I’ve come to two great conclusions in thinking through these points. The first is that my longing for pre-modern society is in fact a longing for place and purpose as much as anything else. The second is that modern technology and the capitalist urge that accompanies much of it are useful in their ways, but not a substitute for connectedness in community. I’ve always been tempted by people who live off the grid and other extreme types of life styles, as it seemed to me that there was a kind of simplicity and happiness in those choices. I’ve recently begun to think that eschewing technology or post-modern society simply for the sake of itself is not the road to happiness. It is more about ordering one’s life in a way that gives purpose.
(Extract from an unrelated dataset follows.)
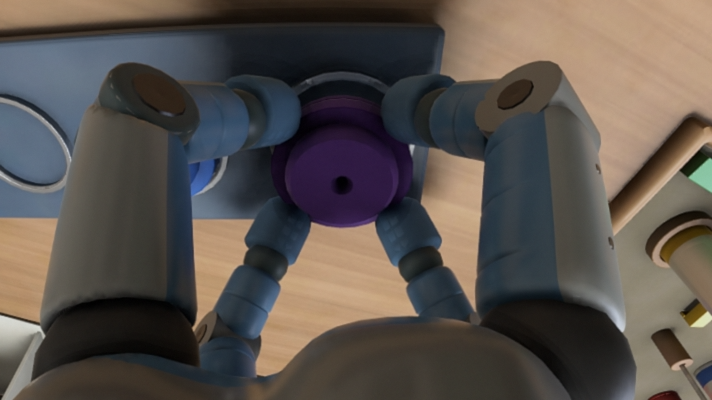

That still leaves me with the quandary of having to exist in a post-secular, post-modern world and find meaning and purpose in it, while raising my children to walk the path of salvation and keeping to the journey of the straight and narrow myself. I’m still pondering that one, but I’m finding that there are little moments that remind me of the journey and help keep my mind focused and prayerful. Oddly, since I’ve found my way into this new place, I’ve identified less with the pop culture phenomenon that Twilight has become, even though I still very much enjoy the stories and movies. The angst and general unhappiness that accompanied my first readings of them has left me and now I’m left only with a (slightly) guilty pleasure, with none of the excess weight.
Oh Juliana this is so beautiful, your writing, your heart, and I just wish I could sit down and have a cup of coffee with you talk about all these things. The struggles, the little victories, the search because so much of what you wrote is close to my heart as well. Prayers for you. Pray for me. Peace and goodness to you. Love to you.
ReplyDeleteI always truly enjoy reading your thoughts and what is on your heart. So much of what you write I find myself saying yes, yes, YES. You know I've fluctuated between "yay! I'm a stay at home mom! I'm living up to my own mother's expectations!" to feelings of deep frustration, discontent, being overwhelmed, living that hard variable of work and children and housework. So I love seeing someone else put it on paper so eloquently so I can point to it and say yes, that's it, that's how I feel too.